Partiamo da un caso tipico: l’umidità di risalita che affligge i muri di casa al piano terra o al piano interrato e seminterrato. In questi ultimi casi non dobbiamo fare i conti solo con l’umidità di risalita ma anche con quella che proviene in spinta da dietro la muratura, per via di tutta la terra presente.
In queste circostanze dobbiamo per forza accettare la presenza di umidità in quanto non possiamo liberarci del terreno sottostante l’edificio. Però possiamo di volta in volta intervenire in modo più o meno risolutivo:

  • Per quanto riguarda l’umidità delle pareti controterra possiamo operare in modo più drastico e dispendioso, liberando qualora possibile l’edificio dal terreno sul perimetro e realizzando uno scannafosso. In questo modo l’umidità sarà evitata sul nascere. Oppure, se ciò non è possibile possiamo procedere alla demolizione dell’intonaco esistente dalle murature e al rifacimento con intonaci antiumidità in grado di assorbire l’umidità e rilasciarla in modo controllato, senza degradarsi e durando negli anni.
  • Per l’umidità proveniente dal terreno possiamo invece realizzare un solaio ventilato. Ovvero demolire il pavimento e il massetto, scavare circa 35-45 centimetri e da qui ripartire con un nuovo solaio che però rimanga staccato da terra in modo da garantire la circolazione dell’aria e impedire la stagnazione di umidità.

Umidità in casa: cosa fare per porre rimedio quando non la si può eliminare

Quando l’umidità è presente in modo forzato, allora possiamo solo difenderci meglio che possiamo da essa. Nel caso che derivi, per esempio, da fattori climatici e microambientali, non abbiamo infatti modo di intervenire sulla causa originaria.
Un consiglio molto utile e valido è quello di acquistare un deumidificatore professionale e mantenerlo acceso con un ritmo e una costanza che noi stessi dobbiamo essere in grado di valutare con l'esperienza.

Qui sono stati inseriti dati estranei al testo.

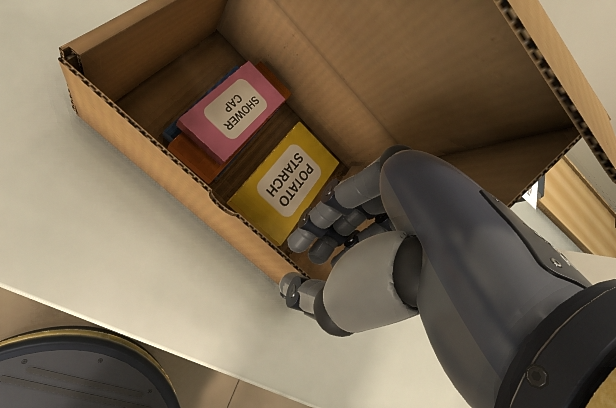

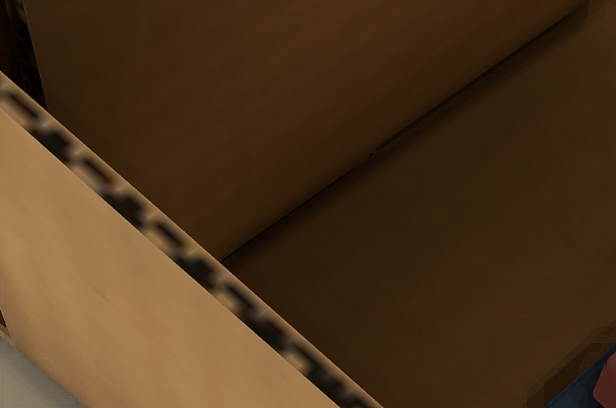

Il dispositivo è dotato di una vasca di raccolta dell’acqua dove finisce l’umidità eliminata dall’ambiente e quindi è necessario procedere periodicamente a svuotare il recipiente secondo il bisogno.
Questo sistema, ormai consolidato, può davvero essere un supporto efficace per il mantenimento dell’umidità sotto i livelli di guardia.